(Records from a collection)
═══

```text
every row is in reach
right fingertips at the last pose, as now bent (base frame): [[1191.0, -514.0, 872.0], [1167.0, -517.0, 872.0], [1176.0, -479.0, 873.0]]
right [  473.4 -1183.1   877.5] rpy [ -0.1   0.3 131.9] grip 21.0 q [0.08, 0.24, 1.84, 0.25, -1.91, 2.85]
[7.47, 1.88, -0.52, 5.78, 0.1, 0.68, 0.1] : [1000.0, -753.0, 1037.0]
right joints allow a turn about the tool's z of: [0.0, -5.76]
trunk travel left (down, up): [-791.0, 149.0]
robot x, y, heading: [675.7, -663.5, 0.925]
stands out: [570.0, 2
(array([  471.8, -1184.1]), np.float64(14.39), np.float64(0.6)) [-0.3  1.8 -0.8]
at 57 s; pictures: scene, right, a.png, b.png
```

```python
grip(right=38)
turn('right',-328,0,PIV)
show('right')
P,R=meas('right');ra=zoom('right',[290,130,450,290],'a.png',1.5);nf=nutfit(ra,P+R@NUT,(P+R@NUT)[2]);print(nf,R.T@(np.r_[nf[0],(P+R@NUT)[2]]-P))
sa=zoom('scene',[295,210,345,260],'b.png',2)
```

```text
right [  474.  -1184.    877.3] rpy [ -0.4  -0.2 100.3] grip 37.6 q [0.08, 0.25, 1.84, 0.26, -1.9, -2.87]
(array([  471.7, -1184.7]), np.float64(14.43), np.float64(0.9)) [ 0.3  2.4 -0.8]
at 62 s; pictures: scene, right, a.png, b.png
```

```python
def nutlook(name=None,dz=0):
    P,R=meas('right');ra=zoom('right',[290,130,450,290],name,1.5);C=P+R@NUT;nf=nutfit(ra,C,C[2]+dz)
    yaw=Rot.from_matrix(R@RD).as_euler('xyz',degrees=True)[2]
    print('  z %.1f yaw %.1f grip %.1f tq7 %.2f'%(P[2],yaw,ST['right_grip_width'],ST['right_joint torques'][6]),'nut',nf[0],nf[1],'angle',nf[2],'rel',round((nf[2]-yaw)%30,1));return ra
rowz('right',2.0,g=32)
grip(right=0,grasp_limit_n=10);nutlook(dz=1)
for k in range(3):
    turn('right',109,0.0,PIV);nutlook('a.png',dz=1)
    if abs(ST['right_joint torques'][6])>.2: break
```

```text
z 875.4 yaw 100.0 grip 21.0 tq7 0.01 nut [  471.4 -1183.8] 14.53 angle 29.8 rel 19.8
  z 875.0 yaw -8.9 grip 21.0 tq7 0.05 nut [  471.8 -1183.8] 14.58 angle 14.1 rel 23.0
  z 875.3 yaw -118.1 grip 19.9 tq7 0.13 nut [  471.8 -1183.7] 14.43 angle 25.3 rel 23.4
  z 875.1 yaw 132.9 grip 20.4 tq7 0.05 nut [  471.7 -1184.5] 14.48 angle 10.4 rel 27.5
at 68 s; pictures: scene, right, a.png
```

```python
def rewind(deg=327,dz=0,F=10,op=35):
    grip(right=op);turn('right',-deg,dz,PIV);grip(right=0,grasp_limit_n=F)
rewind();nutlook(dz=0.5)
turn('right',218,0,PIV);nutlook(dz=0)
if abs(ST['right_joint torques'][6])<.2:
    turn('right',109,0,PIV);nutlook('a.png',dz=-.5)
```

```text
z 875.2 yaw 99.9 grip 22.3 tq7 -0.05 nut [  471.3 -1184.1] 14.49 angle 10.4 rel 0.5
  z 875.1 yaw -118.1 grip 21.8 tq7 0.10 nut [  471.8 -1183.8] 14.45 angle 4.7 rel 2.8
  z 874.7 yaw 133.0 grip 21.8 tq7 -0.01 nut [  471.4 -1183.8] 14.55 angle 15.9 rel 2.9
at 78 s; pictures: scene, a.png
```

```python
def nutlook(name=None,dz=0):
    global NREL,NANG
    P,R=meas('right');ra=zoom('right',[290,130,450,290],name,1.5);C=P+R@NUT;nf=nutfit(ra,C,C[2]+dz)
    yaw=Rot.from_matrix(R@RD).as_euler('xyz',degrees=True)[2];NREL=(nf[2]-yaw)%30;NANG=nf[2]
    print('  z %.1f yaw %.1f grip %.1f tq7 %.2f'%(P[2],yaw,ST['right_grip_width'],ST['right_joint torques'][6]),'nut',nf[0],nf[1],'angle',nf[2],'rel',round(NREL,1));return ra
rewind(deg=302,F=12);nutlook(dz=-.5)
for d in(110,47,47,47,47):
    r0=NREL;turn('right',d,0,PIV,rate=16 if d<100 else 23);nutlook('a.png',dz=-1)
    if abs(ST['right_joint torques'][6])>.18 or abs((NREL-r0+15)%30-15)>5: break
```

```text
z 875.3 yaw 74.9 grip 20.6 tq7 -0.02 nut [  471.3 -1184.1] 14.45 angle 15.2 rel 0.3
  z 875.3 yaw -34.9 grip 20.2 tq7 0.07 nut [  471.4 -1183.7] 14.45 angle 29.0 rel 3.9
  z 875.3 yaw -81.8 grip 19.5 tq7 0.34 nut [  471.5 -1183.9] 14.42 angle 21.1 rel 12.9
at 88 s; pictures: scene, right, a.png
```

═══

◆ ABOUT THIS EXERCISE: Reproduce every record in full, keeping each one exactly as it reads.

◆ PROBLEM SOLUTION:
```text
every row is in reach
right fingertips at the last pose, as now bent (base frame): [[1191.0, -514.0, 872.0], [1167.0, -517.0, 872.0], [1176.0, -479.0, 873.0]]
right [  473.4 -1183.1   877.5] rpy [ -0.1   0.3 131.9] grip 21.0 q [0.08, 0.24, 1.84, 0.25, -1.91, 2.85]
[7.47, 1.88, -0.52, 5.78, 0.1, 0.68, 0.1] : [1000.0, -753.0, 1037.0]
right joints allow a turn about the tool's z of: [0.0, -5.76]
trunk travel left (down, up): [-791.0, 149.0]
robot x, y, heading: [675.7, -663.5, 0.925]
stands out: [570.0, 2
(array([  471.8, -1184.1]), np.float64(14.39), np.float64(0.6)) [-0.3  1.8 -0.8]
at 57 s; pictures: scene, right, a.png, b.png
```

```python
grip(right=38)
turn('right',-328,0,PIV)
show('right')
P,R=meas('right');ra=zoom('right',[290,130,450,290],'a.png',1.5);nf=nutfit(ra,P+R@NUT,(P+R@NUT)[2]);print(nf,R.T@(np.r_[nf[0],(P+R@NUT)[2]]-P))
sa=zoom('scene',[295,210,345,260],'b.png',2)
```

```text
right [  474.  -1184.    877.3] rpy [ -0.4  -0.2 100.3] grip 37.6 q [0.08, 0.25, 1.84, 0.26, -1.9, -2.87]
(array([  471.7, -1184.7]), np.float64(14.43), np.float64(0.9)) [ 0.3  2.4 -0.8]
at 62 s; pictures: scene, right, a.png, b.png
```

```python
def nutlook(name=None,dz=0):
    P,R=meas('right');ra=zoom('right',[290,130,450,290],name,1.5);C=P+R@NUT;nf=nutfit(ra,C,C[2]+dz)
    yaw=Rot.from_matrix(R@RD).as_euler('xyz',degrees=True)[2]
    print('  z %.1f yaw %.1f grip %.1f tq7 %.2f'%(P[2],yaw,ST['right_grip_width'],ST['right_joint torques'][6]),'nut',nf[0],nf[1],'angle',nf[2],'rel',round((nf[2]-yaw)%30,1));return ra
rowz('right',2.0,g=32)
grip(right=0,grasp_limit_n=10);nutlook(dz=1)
for k in range(3):
    turn('right',109,0.0,PIV);nutlook('a.png',dz=1)
    if abs(ST['right_joint torques'][6])>.2: break
```

```text
z 875.4 yaw 100.0 grip 21.0 tq7 0.01 nut [  471.4 -1183.8] 14.53 angle 29.8 rel 19.8
  z 875.0 yaw -8.9 grip 21.0 tq7 0.05 nut [  471.8 -1183.8] 14.58 angle 14.1 rel 23.0
  z 875.3 yaw -118.1 grip 19.9 tq7 0.13 nut [  471.8 -1183.7] 14.43 angle 25.3 rel 23.4
  z 875.1 yaw 132.9 grip 20.4 tq7 0.05 nut [  471.7 -1184.5] 14.48 angle 10.4 rel 27.5
at 68 s; pictures: scene, right, a.png
```

```python
def rewind(deg=327,dz=0,F=10,op=35):
    grip(right=op);turn('right',-deg,dz,PIV);grip(right=0,grasp_limit_n=F)
rewind();nutlook(dz=0.5)
turn('right',218,0,PIV);nutlook(dz=0)
if abs(ST['right_joint torques'][6])<.2:
    turn('right',109,0,PIV);nutlook('a.png',dz=-.5)
```

```text
z 875.2 yaw 99.9 grip 22.3 tq7 -0.05 nut [  471.3 -1184.1] 14.49 angle 10.4 rel 0.5
  z 875.1 yaw -118.1 grip 21.8 tq7 0.10 nut [  471.8 -1183.8] 14.45 angle 4.7 rel 2.8
  z 874.7 yaw 133.0 grip 21.8 tq7 -0.01 nut [  471.4 -1183.8] 14.55 angle 15.9 rel 2.9
at 78 s; pictures: scene, a.png
```

```python
def nutlook(name=None,dz=0):
    global NREL,NANG
    P,R=meas('right');ra=zoom('right',[290,130,450,290],name,1.5);C=P+R@NUT;nf=nutfit(ra,C,C[2]+dz)
    yaw=Rot.from_matrix(R@RD).as_euler('xyz',degrees=True)[2];NREL=(nf[2]-yaw)%30;NANG=nf[2]
    print('  z %.1f yaw %.1f grip %.1f tq7 %.2f'%(P[2],yaw,ST['right_grip_width'],ST['right_joint torques'][6]),'nut',nf[0],nf[1],'angle',nf[2],'rel',round(NREL,1));return ra
rewind(deg=302,F=12);nutlook(dz=-.5)
for d in(110,47,47,47,47):
    r0=NREL;turn('right',d,0,PIV,rate=16 if d<100 else 23);nutlook('a.png',dz=-1)
    if abs(ST['right_joint torques'][6])>.18 or abs((NREL-r0+15)%30-15)>5: break
```

```text
z 875.3 yaw 74.9 grip 20.6 tq7 -0.02 nut [  471.3 -1184.1] 14.45 angle 15.2 rel 0.3
  z 875.3 yaw -34.9 grip 20.2 tq7 0.07 nut [  471.4 -1183.7] 14.45 angle 29.0 rel 3.9
  z 875.3 yaw -81.8 grip 19.5 tq7 0.34 nut [  471.5 -1183.9] 14.42 angle 21.1 rel 12.9
at 88 s; pictures: scene, right, a.png
```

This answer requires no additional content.